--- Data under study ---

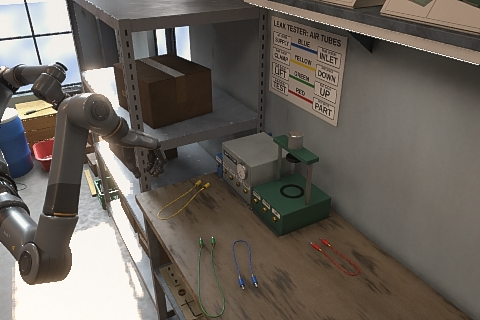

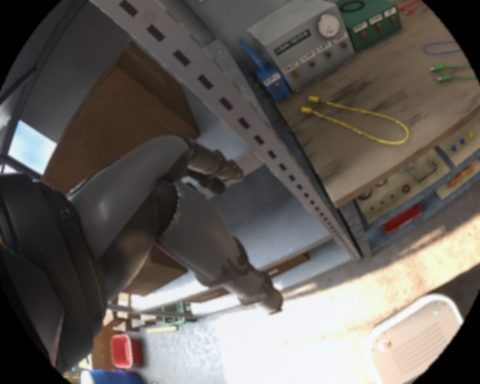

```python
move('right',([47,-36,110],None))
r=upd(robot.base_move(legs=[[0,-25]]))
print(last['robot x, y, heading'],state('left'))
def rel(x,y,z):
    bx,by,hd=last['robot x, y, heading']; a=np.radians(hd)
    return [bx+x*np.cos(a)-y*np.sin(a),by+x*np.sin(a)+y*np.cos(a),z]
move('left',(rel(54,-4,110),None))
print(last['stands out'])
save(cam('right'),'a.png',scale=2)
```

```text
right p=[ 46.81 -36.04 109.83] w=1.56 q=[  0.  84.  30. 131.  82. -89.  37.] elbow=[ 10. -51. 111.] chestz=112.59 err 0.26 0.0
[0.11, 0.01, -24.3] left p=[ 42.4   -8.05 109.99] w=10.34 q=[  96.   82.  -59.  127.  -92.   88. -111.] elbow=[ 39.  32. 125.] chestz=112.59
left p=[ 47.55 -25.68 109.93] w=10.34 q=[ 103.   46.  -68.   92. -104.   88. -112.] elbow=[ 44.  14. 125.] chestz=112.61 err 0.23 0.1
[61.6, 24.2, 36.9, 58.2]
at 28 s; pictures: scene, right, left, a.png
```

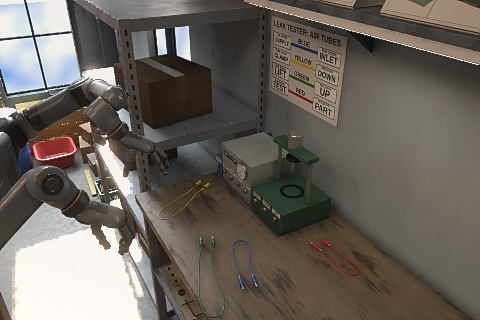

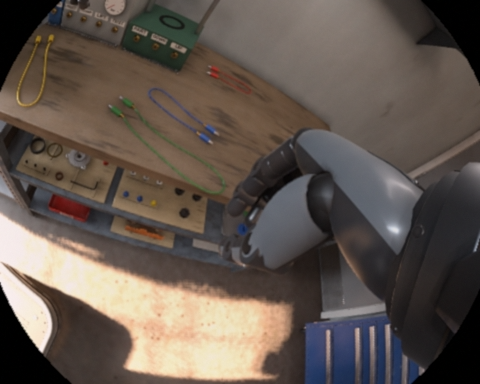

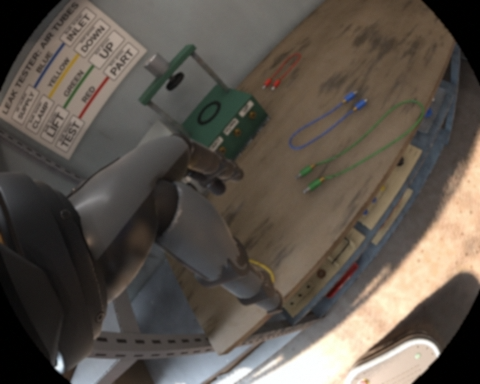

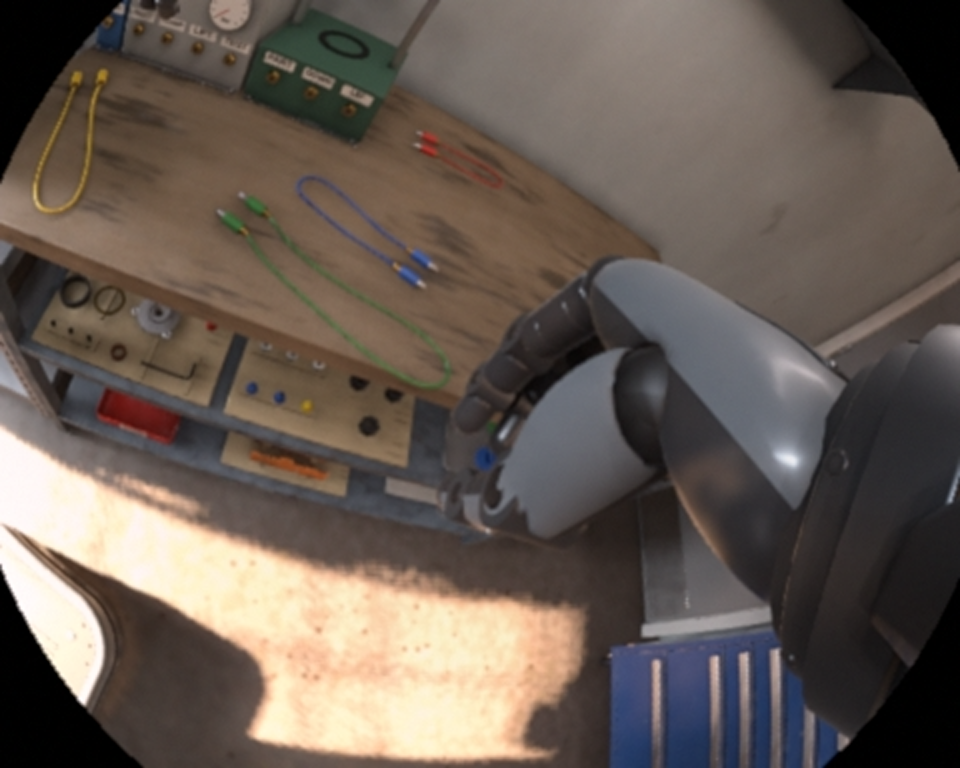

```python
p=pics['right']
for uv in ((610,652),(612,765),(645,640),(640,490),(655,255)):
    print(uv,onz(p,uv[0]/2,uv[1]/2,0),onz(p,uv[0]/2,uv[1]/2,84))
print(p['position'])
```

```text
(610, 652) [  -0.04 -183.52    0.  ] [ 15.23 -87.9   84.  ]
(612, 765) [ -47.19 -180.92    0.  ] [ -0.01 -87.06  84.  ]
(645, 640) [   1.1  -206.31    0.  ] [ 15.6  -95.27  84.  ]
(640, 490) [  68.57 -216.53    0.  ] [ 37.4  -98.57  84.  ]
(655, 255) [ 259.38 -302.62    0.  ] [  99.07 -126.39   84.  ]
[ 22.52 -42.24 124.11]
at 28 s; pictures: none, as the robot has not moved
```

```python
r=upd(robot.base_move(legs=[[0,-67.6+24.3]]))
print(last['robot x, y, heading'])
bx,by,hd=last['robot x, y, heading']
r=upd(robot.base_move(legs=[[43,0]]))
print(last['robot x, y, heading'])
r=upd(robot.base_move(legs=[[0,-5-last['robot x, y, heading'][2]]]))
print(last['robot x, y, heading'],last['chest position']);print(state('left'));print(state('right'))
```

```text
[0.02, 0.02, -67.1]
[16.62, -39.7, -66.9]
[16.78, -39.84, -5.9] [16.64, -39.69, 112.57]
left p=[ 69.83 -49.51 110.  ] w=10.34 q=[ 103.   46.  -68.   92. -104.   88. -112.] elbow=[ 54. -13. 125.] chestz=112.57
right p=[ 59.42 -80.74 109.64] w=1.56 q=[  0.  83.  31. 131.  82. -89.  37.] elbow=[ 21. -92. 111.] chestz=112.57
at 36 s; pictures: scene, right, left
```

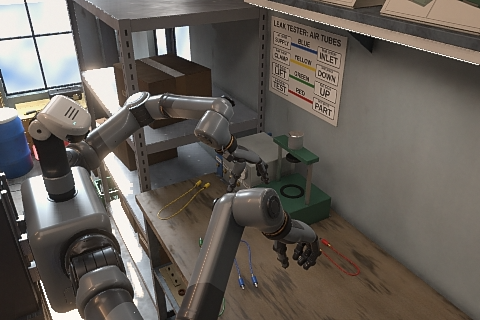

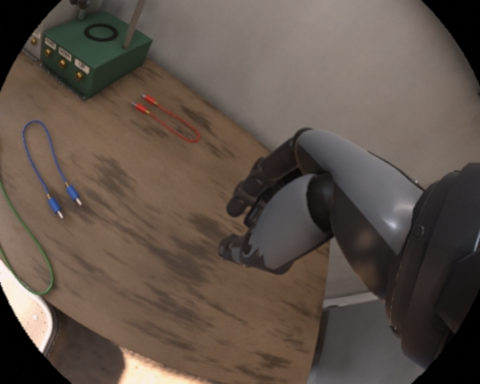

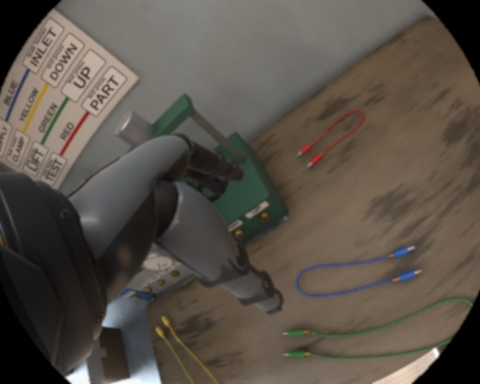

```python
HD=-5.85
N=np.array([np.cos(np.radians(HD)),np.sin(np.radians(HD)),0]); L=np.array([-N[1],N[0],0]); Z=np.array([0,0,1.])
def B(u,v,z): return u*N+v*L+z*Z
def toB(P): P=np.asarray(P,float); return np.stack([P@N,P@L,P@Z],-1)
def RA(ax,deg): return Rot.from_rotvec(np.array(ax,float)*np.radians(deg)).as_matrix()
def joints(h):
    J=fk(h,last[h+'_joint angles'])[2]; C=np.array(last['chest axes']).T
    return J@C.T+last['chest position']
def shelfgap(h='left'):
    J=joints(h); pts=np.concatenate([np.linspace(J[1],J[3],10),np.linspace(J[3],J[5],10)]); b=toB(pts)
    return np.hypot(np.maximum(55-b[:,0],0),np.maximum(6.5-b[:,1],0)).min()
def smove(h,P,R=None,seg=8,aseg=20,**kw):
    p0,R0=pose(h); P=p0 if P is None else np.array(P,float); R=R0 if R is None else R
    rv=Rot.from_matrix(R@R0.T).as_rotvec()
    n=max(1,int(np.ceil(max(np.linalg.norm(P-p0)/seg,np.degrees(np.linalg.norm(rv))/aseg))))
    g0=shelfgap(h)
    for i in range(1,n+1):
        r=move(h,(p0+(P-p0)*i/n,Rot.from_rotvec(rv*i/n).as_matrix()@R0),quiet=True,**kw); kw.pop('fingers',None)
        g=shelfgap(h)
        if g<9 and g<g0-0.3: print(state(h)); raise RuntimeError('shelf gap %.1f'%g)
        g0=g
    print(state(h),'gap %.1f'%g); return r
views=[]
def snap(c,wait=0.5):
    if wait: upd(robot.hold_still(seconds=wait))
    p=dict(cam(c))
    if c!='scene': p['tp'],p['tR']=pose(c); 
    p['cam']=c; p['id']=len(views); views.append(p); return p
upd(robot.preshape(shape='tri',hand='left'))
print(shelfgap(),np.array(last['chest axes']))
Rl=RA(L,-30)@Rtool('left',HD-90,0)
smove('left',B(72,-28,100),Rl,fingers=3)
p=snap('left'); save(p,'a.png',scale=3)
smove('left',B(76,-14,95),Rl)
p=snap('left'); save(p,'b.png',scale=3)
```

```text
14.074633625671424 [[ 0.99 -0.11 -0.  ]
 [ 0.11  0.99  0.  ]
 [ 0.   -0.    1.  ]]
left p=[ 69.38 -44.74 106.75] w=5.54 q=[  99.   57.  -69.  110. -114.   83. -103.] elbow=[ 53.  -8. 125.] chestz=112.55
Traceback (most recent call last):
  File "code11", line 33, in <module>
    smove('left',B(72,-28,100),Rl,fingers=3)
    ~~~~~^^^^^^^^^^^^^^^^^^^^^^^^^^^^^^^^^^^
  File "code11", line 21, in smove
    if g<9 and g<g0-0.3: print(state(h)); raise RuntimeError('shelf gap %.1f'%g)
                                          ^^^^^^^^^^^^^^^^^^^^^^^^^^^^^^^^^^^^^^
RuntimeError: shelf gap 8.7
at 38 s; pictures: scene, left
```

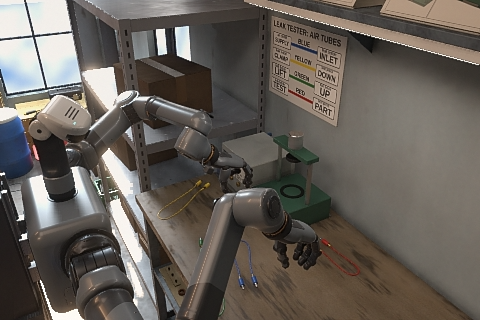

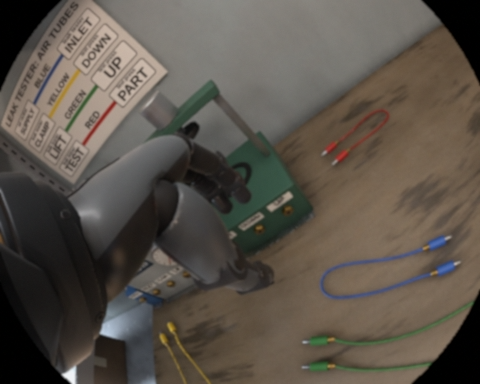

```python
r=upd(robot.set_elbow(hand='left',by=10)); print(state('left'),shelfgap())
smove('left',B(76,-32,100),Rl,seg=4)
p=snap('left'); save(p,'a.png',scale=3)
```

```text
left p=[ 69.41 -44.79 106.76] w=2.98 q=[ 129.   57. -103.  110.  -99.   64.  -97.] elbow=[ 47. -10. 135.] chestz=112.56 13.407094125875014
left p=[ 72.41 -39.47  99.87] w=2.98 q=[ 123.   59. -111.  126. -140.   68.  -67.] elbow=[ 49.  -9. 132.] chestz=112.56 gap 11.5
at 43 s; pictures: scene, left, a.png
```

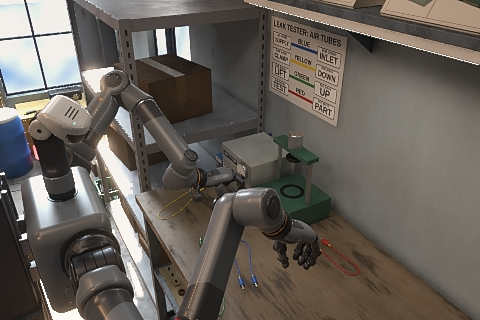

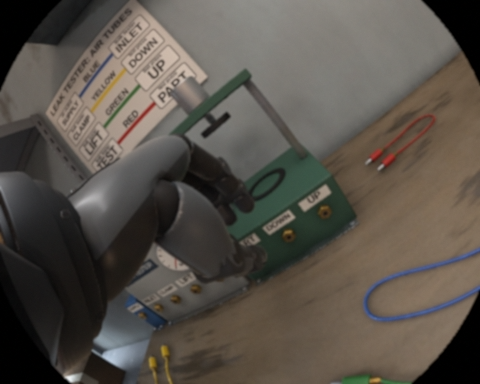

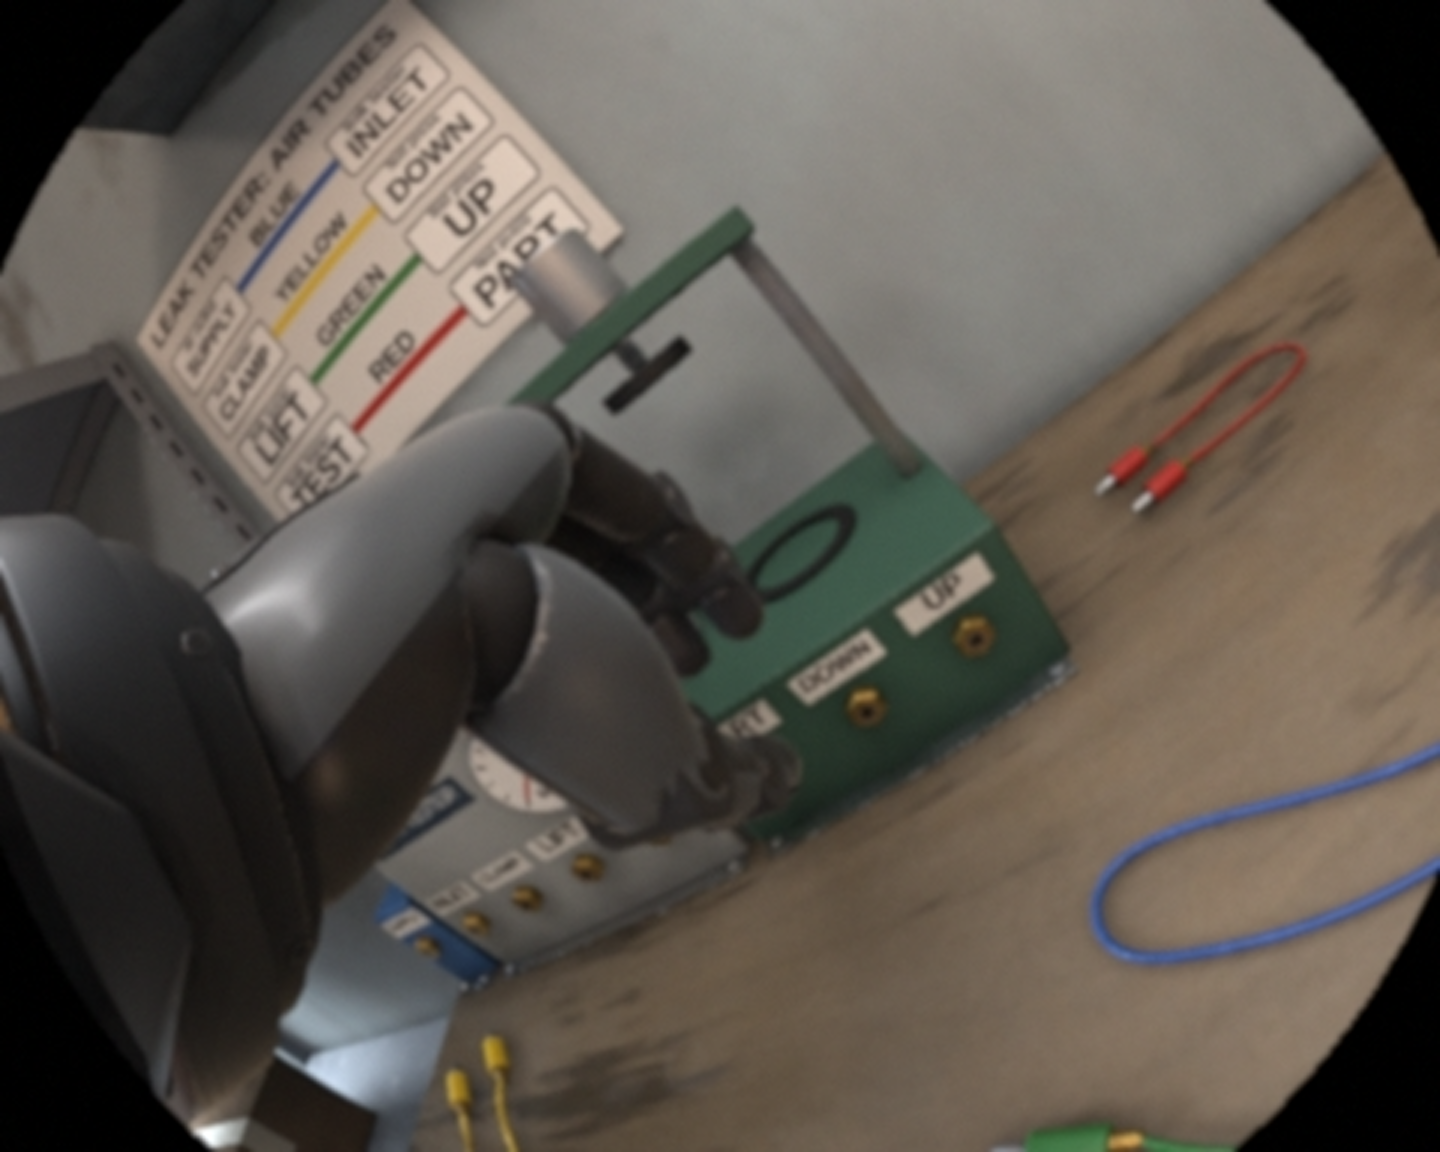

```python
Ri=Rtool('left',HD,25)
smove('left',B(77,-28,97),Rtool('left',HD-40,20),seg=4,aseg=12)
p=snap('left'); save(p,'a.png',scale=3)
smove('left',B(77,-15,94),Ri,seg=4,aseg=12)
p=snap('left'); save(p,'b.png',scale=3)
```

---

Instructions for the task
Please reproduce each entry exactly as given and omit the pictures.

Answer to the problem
```python
move('right',([47,-36,110],None))
r=upd(robot.base_move(legs=[[0,-25]]))
print(last['robot x, y, heading'],state('left'))
def rel(x,y,z):
    bx,by,hd=last['robot x, y, heading']; a=np.radians(hd)
    return [bx+x*np.cos(a)-y*np.sin(a),by+x*np.sin(a)+y*np.cos(a),z]
move('left',(rel(54,-4,110),None))
print(last['stands out'])
save(cam('right'),'a.png',scale=2)
```

```text
right p=[ 46.81 -36.04 109.83] w=1.56 q=[  0.  84.  30. 131.  82. -89.  37.] elbow=[ 10. -51. 111.] chestz=112.59 err 0.26 0.0
[0.11, 0.01, -24.3] left p=[ 42.4   -8.05 109.99] w=10.34 q=[  96.   82.  -59.  127.  -92.   88. -111.] elbow=[ 39.  32. 125.] chestz=112.59
left p=[ 47.55 -25.68 109.93] w=10.34 q=[ 103.   46.  -68.   92. -104.   88. -112.] elbow=[ 44.  14. 125.] chestz=112.61 err 0.23 0.1
[61.6, 24.2, 36.9, 58.2]
at 28 s; pictures: scene, right, left, a.png
```





```python
p=pics['right']
for uv in ((610,652),(612,765),(645,640),(640,490),(655,255)):
    print(uv,onz(p,uv[0]/2,uv[1]/2,0),onz(p,uv[0]/2,uv[1]/2,84))
print(p['position'])
```

```text
(610, 652) [  -0.04 -183.52    0.  ] [ 15.23 -87.9   84.  ]
(612, 765) [ -47.19 -180.92    0.  ] [ -0.01 -87.06  84.  ]
(645, 640) [   1.1  -206.31    0.  ] [ 15.6  -95.27  84.  ]
(640, 490) [  68.57 -216.53    0.  ] [ 37.4  -98.57  84.  ]
(655, 255) [ 259.38 -302.62    0.  ] [  99.07 -126.39   84.  ]
[ 22.52 -42.24 124.11]
at 28 s; pictures: none, as the robot has not moved
```

```python
r=upd(robot.base_move(legs=[[0,-67.6+24.3]]))
print(last['robot x, y, heading'])
bx,by,hd=last['robot x, y, heading']
r=upd(robot.base_move(legs=[[43,0]]))
print(last['robot x, y, heading'])
r=upd(robot.base_move(legs=[[0,-5-last['robot x, y, heading'][2]]]))
print(last['robot x, y, heading'],last['chest position']);print(state('left'));print(state('right'))
```

```text
[0.02, 0.02, -67.1]
[16.62, -39.7, -66.9]
[16.78, -39.84, -5.9] [16.64, -39.69, 112.57]
left p=[ 69.83 -49.51 110.  ] w=10.34 q=[ 103.   46.  -68.   92. -104.   88. -112.] elbow=[ 54. -13. 125.] chestz=112.57
right p=[ 59.42 -80.74 109.64] w=1.56 q=[  0.  83.  31. 131.  82. -89.  37.] elbow=[ 21. -92. 111.] chestz=112.57
at 36 s; pictures: scene, right, left
```




```python
HD=-5.85
N=np.array([np.cos(np.radians(HD)),np.sin(np.radians(HD)),0]); L=np.array([-N[1],N[0],0]); Z=np.array([0,0,1.])
def B(u,v,z): return u*N+v*L+z*Z
def toB(P): P=np.asarray(P,float); return np.stack([P@N,P@L,P@Z],-1)
def RA(ax,deg): return Rot.from_rotvec(np.array(ax,float)*np.radians(deg)).as_matrix()
def joints(h):
    J=fk(h,last[h+'_joint angles'])[2]; C=np.array(last['chest axes']).T
    return J@C.T+last['chest position']
def shelfgap(h='left'):
    J=joints(h); pts=np.concatenate([np.linspace(J[1],J[3],10),np.linspace(J[3],J[5],10)]); b=toB(pts)
    return np.hypot(np.maximum(55-b[:,0],0),np.maximum(6.5-b[:,1],0)).min()
def smove(h,P,R=None,seg=8,aseg=20,**kw):
    p0,R0=pose(h); P=p0 if P is None else np.array(P,float); R=R0 if R is None else R
    rv=Rot.from_matrix(R@R0.T).as_rotvec()
    n=max(1,int(np.ceil(max(np.linalg.norm(P-p0)/seg,np.degrees(np.linalg.norm(rv))/aseg))))
    g0=shelfgap(h)
    for i in range(1,n+1):
        r=move(h,(p0+(P-p0)*i/n,Rot.from_rotvec(rv*i/n).as_matrix()@R0),quiet=True,**kw); kw.pop('fingers',None)
        g=shelfgap(h)
        if g<9 and g<g0-0.3: print(state(h)); raise RuntimeError('shelf gap %.1f'%g)
        g0=g
    print(state(h),'gap %.1f'%g); return r
views=[]
def snap(c,wait=0.5):
    if wait: upd(robot.hold_still(seconds=wait))
    p=dict(cam(c))
    if c!='scene': p['tp'],p['tR']=pose(c); 
    p['cam']=c; p['id']=len(views); views.append(p); return p
upd(robot.preshape(shape='tri',hand='left'))
print(shelfgap(),np.array(last['chest axes']))
Rl=RA(L,-30)@Rtool('left',HD-90,0)
smove('left',B(72,-28,100),Rl,fingers=3)
p=snap('left'); save(p,'a.png',scale=3)
smove('left',B(76,-14,95),Rl)
p=snap('left'); save(p,'b.png',scale=3)
```

```text
14.074633625671424 [[ 0.99 -0.11 -0.  ]
 [ 0.11  0.99  0.  ]
 [ 0.   -0.    1.  ]]
left p=[ 69.38 -44.74 106.75] w=5.54 q=[  99.   57.  -69.  110. -114.   83. -103.] elbow=[ 53.  -8. 125.] chestz=112.55
Traceback (most recent call last):
  File "code11", line 33, in <module>
    smove('left',B(72,-28,100),Rl,fingers=3)
    ~~~~~^^^^^^^^^^^^^^^^^^^^^^^^^^^^^^^^^^^
  File "code11", line 21, in smove
    if g<9 and g<g0-0.3: print(state(h)); raise RuntimeError('shelf gap %.1f'%g)
                                          ^^^^^^^^^^^^^^^^^^^^^^^^^^^^^^^^^^^^^^
RuntimeError: shelf gap 8.7
at 38 s; pictures: scene, left
```



```python
r=upd(robot.set_elbow(hand='left',by=10)); print(state('left'),shelfgap())
smove('left',B(76,-32,100),Rl,seg=4)
p=snap('left'); save(p,'a.png',scale=3)
```

```text
left p=[ 69.41 -44.79 106.76] w=2.98 q=[ 129.   57. -103.  110.  -99.   64.  -97.] elbow=[ 47. -10. 135.] chestz=112.56 13.407094125875014
left p=[ 72.41 -39.47  99.87] w=2.98 q=[ 123.   59. -111.  126. -140.   68.  -67.] elbow=[ 49.  -9. 132.] chestz=112.56 gap 11.5
at 43 s; pictures: scene, left, a.png
```




```python
Ri=Rtool('left',HD,25)
smove('left',B(77,-28,97),Rtool('left',HD-40,20),seg=4,aseg=12)
p=snap('left'); save(p,'a.png',scale=3)
smove('left',B(77,-15,94),Ri,seg=4,aseg=12)
p=snap('left'); save(p,'b.png',scale=3)
```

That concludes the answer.